Unexpectedly Intriguing!
08 October 2019

Something surprising showed up in the international trade data between the U.S. and China during August 2019. For the first time since the end of March 2018 when both nations entered into a tariff war with each other, the year over year growth rate of U.S. exports to China has turned positive, indicating growth rather than shrinkage.

You can see for yourself in the following chart illustrating the year-over-year exchange rate-adjusted growth rate of U.S. exports to China and of China's exports to the U.S. from January 1986 through August 2019.

Year Over Year Growth Rate of Exchange Rate Adjusted U.S.-China Trade in Goods and Services, January 1986 - August 2019

It would be nice if that were a genuinely positive development, sparked by a resurgence of organic growth in China's domestic economy, but it reflects two other things instead:

  • The effectiveness of China's deliberate strategy of targeting goods such as soybeans produced in states where President Trump won narrow margins in the 2016 election with punitive tariffs, which succeeded in lowering U.S. exports so much by August 2018 that it takes relatively little to show positive year over year growth.
  • China's dire need to deal with the impact of the African Swine Flu epidemic on its domestic hog production, which was amplified by unintended consequences arising from its leaders' tariff war strategy.

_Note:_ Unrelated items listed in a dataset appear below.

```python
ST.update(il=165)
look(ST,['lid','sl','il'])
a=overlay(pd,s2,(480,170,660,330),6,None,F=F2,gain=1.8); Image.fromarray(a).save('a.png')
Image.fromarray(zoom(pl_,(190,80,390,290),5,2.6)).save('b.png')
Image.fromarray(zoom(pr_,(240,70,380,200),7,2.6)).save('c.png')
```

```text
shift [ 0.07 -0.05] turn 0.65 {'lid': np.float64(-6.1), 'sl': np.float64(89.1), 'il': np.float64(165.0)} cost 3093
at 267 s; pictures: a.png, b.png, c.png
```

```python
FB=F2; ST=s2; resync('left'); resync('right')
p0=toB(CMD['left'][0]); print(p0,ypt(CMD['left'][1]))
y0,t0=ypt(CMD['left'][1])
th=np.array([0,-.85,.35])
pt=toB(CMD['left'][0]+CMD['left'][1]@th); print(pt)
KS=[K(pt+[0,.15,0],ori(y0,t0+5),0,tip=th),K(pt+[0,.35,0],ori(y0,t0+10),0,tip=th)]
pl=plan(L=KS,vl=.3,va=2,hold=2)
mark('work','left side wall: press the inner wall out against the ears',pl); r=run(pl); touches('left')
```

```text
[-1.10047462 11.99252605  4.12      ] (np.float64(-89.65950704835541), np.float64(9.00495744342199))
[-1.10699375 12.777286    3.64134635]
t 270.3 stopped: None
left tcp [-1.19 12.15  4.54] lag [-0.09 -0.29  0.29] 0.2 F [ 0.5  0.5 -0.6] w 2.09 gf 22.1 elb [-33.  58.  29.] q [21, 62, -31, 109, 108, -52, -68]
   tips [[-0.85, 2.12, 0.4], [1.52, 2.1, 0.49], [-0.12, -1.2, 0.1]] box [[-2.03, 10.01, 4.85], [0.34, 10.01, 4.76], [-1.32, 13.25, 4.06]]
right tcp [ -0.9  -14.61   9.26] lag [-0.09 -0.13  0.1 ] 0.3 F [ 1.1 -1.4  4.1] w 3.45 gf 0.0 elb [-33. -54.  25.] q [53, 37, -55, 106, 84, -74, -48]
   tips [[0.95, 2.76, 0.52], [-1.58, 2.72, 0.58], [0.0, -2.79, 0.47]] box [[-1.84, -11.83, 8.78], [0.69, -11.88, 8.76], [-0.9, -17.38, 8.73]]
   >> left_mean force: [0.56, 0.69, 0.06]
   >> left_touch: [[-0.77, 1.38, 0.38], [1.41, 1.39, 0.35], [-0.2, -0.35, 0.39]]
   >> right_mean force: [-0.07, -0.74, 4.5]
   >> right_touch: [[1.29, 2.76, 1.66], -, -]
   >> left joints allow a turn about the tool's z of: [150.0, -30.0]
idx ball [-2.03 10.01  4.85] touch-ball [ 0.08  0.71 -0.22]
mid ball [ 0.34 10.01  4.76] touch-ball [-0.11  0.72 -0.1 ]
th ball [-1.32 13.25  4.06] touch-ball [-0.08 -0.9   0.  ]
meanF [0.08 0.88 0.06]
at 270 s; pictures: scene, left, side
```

We drilled down into the Census Bureau's detailed trade data, where we found two major positive contributions to August 2019's year-over-year export growth:

  • U.S. exports of soybeans to China were 20.6 times higher in August 2019 than August 2018, rising from $46 million to $945 million.
  • U.S. exports of pork meat to China rose by a factor of 8.5, from $10.5 million to $89 million.

In mid-September 2019, China announced it would lift its punitive tariffs on U.S.-produced soybeans and pork. In late-September 2019, China's government confirmed its "importers have agreed to buy American soybeans and pork".

References

Board of Governors of the Federal Reserve System. China / U.S. Foreign Exchange Rate. G.5 Foreign Exchange Rates. Accessed 4 October 2019.

U.S. Census Bureau. Trade in Goods with China. Accessed 4 October 2019.

U.S. Census Bureau. U.S. Trade Online. Accessed 4 October 2019.